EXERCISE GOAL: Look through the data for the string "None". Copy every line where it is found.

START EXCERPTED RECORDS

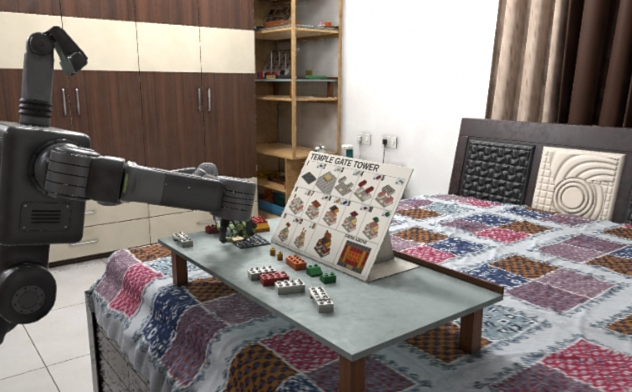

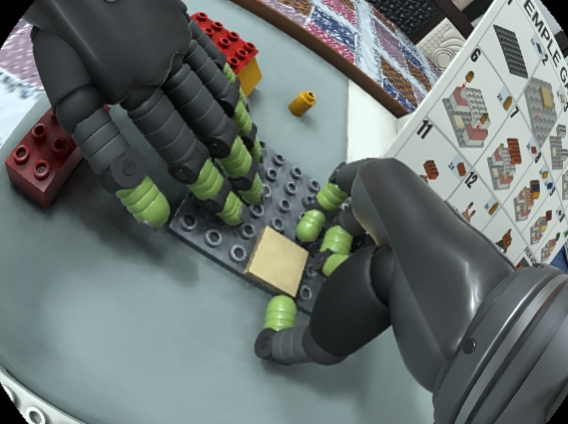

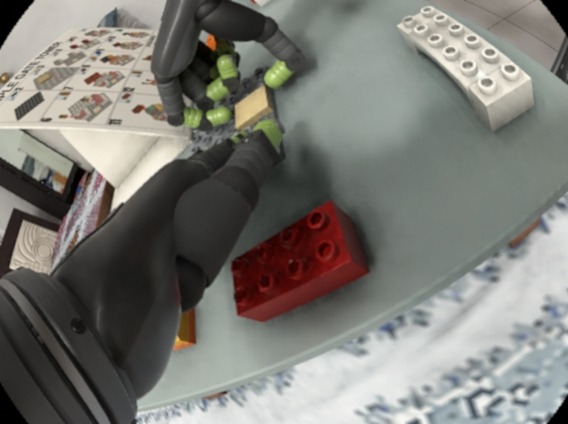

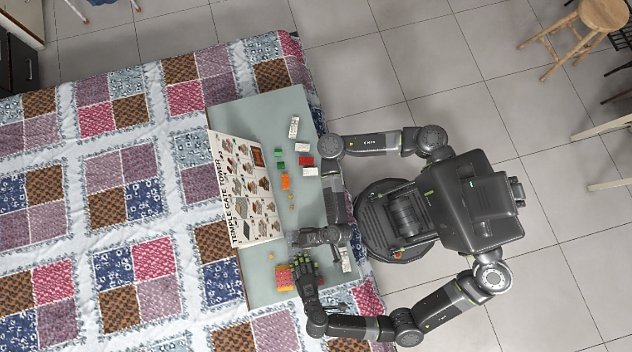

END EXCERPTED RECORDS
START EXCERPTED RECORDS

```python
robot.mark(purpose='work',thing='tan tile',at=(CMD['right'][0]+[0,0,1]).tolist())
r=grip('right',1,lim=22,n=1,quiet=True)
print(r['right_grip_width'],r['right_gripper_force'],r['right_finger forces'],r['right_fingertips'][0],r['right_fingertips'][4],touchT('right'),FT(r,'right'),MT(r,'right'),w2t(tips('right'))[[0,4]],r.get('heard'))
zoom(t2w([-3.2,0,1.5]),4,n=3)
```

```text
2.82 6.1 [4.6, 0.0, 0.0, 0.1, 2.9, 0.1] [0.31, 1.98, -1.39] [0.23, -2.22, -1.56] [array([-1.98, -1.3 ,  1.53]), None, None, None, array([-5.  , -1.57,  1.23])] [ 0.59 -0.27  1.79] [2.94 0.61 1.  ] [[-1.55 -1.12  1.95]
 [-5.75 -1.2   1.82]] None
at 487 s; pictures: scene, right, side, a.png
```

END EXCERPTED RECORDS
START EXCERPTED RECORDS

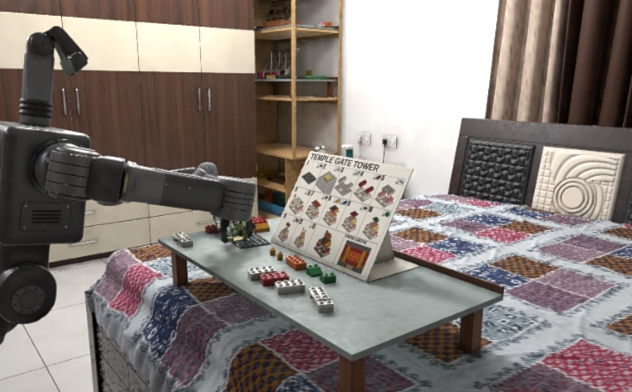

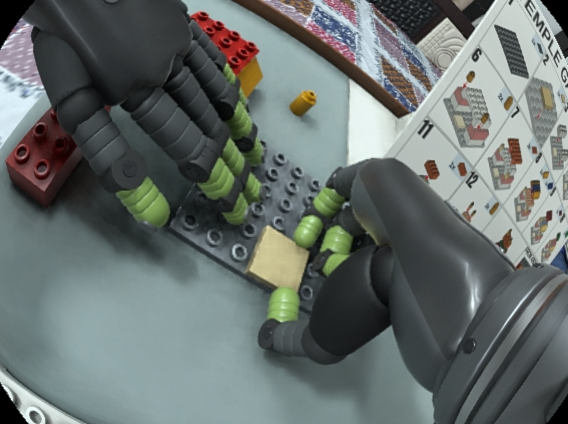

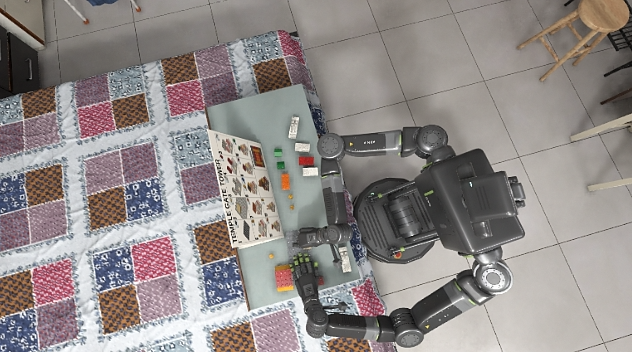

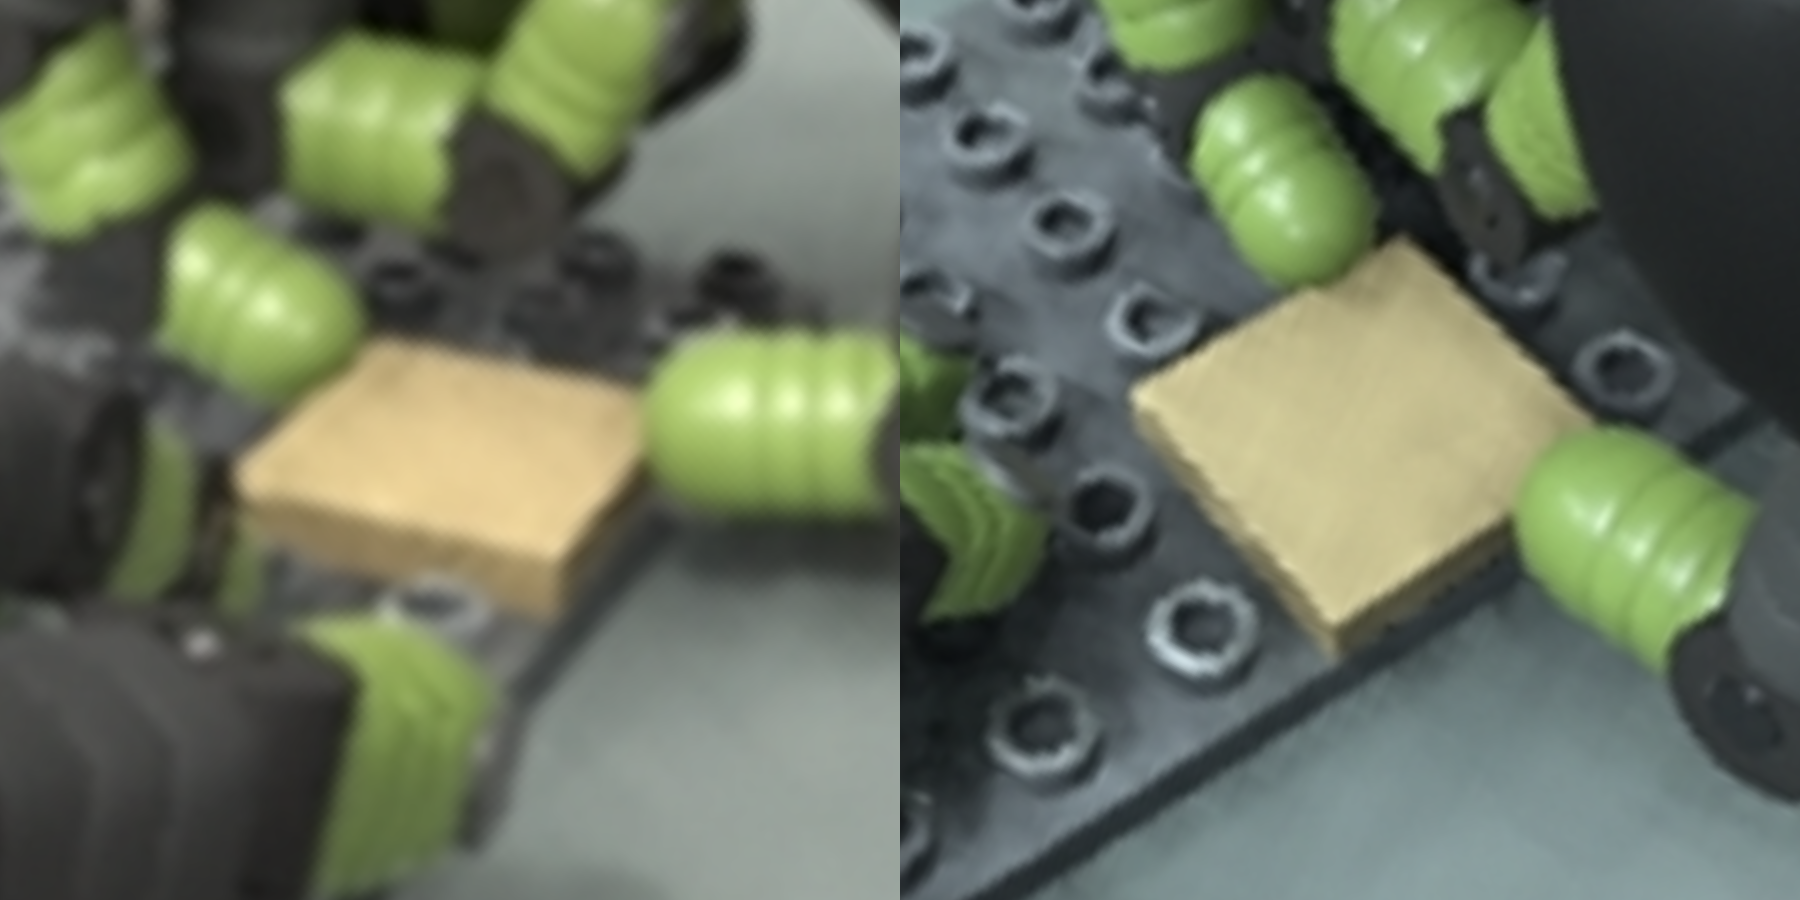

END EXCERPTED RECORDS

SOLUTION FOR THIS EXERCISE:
2.82 6.1 [4.6, 0.0, 0.0, 0.1, 2.9, 0.1] [0.31, 1.98, -1.39] [0.23, -2.22, -1.56] [array([-1.98, -1.3 ,  1.53]), None, None, None, array([-5.  , -1.57,  1.23])] [ 0.59 -0.27  1.79] [2.94 0.61 1.  ] [[-1.55 -1.12  1.95]
 [-5.75 -1.2   1.82]] None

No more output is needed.